As the snow falls and temperatures hover between teens and just below freezing, there’s nothing that I need to do in the gardens. Oh, there’s lots I COULD (Should?) be doing to facilitate next year’s success (And this time of year we gardeners never doubt that the coming garden will be a success!) but that’s another post.
Yesterday I spent some time reading other gardening blogs, which is something I don’t have time to do during the actual gardening season. Afterwards, I let my mind ponder what I’d seen and read. What kept coming back to me was this photo from a New Zealander’s garden showing Santa in the flower border, his red suit striking against the brilliant green foliage and a beautiful sunflower blossom.
Sarah O’Neil, author of “Sarah The Gardener” blog, was breathing a big sigh of relief that she’d survived the hectic combination of Christmas with all it’s gatherings, shopping, extra cooking, etc., the deluge of work with planting and harvesting her huge veggie garden, and the children being on winter holiday! Somehow, in my 70 years, my mind had never grasped that exact concept. Oh, I realized that when we have summer, the other side of the world has winter and vice versa, but I never really thought about the consequences! I can’t imagine having to do all the decorating, wrapping, card sending, holiday programs and all the rest simultaneously with getting the garden in order and planted, and dealing with the first harvests!

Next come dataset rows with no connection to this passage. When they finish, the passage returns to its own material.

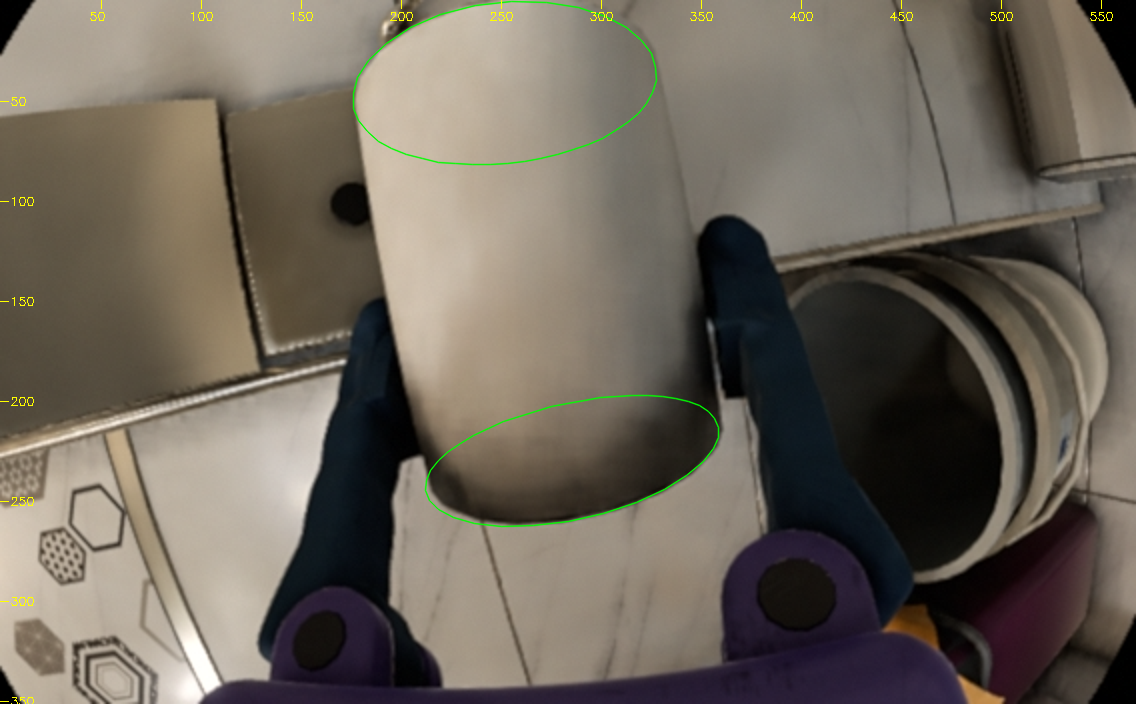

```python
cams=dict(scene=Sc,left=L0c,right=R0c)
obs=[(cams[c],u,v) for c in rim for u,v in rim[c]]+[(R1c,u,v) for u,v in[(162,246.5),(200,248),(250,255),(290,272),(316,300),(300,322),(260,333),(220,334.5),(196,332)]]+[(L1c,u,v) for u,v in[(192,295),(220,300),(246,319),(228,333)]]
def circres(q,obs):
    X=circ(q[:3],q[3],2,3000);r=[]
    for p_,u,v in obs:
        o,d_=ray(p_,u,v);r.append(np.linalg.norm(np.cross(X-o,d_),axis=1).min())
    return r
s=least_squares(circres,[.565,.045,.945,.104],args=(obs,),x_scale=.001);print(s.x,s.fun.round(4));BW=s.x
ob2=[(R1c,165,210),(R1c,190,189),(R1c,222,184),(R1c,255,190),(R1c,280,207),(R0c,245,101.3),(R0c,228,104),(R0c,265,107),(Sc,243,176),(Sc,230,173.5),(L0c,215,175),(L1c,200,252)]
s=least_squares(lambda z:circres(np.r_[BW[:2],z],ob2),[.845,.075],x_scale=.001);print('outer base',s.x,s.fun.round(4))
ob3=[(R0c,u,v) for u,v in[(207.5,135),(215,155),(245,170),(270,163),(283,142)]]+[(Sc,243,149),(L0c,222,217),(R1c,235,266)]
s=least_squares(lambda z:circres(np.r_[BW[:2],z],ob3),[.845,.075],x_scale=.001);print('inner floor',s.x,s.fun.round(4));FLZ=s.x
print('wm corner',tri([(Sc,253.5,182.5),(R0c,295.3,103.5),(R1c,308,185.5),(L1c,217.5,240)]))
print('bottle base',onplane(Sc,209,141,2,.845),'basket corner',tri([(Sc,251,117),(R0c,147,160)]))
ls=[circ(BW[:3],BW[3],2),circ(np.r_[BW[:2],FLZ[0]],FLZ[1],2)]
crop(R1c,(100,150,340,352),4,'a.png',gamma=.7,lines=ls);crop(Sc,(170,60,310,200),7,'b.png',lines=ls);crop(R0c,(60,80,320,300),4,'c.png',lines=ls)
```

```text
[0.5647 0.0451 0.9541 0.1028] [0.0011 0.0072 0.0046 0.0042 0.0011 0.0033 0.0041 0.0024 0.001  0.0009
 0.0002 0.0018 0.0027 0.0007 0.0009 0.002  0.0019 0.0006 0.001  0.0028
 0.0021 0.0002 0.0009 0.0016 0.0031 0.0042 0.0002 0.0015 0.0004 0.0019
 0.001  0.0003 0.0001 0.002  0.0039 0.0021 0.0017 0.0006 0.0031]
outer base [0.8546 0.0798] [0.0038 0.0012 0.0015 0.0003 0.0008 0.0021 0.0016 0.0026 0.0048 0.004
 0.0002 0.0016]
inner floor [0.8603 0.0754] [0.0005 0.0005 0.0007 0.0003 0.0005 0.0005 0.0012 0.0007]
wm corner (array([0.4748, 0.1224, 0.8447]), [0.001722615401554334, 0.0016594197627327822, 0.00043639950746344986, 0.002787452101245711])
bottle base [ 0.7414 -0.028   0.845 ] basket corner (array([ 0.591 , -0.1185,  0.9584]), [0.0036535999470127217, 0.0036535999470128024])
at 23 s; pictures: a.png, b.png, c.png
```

Just imagine! The two things I love most, that require the most time and energy to do well, happening at the same time! If I’d ever thought of moving to Australia or New Zealand that would stop me. I love the fact that here frost comes and puts an end to the garden chores. Then we put away our tools, bake the fruitcakes so they can mellow, begin the shopping and soon we’re untangling the lights and making eggnog. Here, fortunately, Christmas comes with its glitter and merriment just when we are dreading winter and all the gardening has ended for the year. And then we box up the decorations, carefully storing the lights so that NEXT year they won’t be tangled (but somehow, they always are!) and begin dreaming over the seed catalogs and planning the new garden. Imagine having to deal with Christmas when the beans need canning, the weeds need pulling, and the cukes need pickling!
I am never going to complain about the to-do lists for either Christmas or gardening again! I’m blessed that for me, these two wonderful events are spread far apart, and both happen exactly when I need them. But, hats off to you, Sarah, and to all of those on the other side of the world who are able to accomplish both. I’m immensely glad I don’t have to try!
Do pop over to Sarah, The Gardener at https://gardeningkiwi.wordpress.com. She has a lovely veggie garden and you’ll get some new ideas and just enjoy her vitality. Sarah is also the author of three books: “Play in the Garden,” “Growing Vegetables,” and “The good life.”
I love the winter break, myself. It’s like the ((SIGH)) of a job well done, now for rest! Just like the earth!
I have a friend in Australia, we share our love of gardening through letters and it’s always a surprise when she is talking about putting away her tools for the pending winter and I’m just preparing to plant my first seeds. Living in Florida has an advantage of a longer growing season but I am a true northern transplant and still like to let the garden rest for the winter while I peruse seed catalogs, clear away debris and make sure my tools are in good form for the upcoming season.
Thank you for the recommendation on the other blog. Are there any other gardening blogs you enjoy?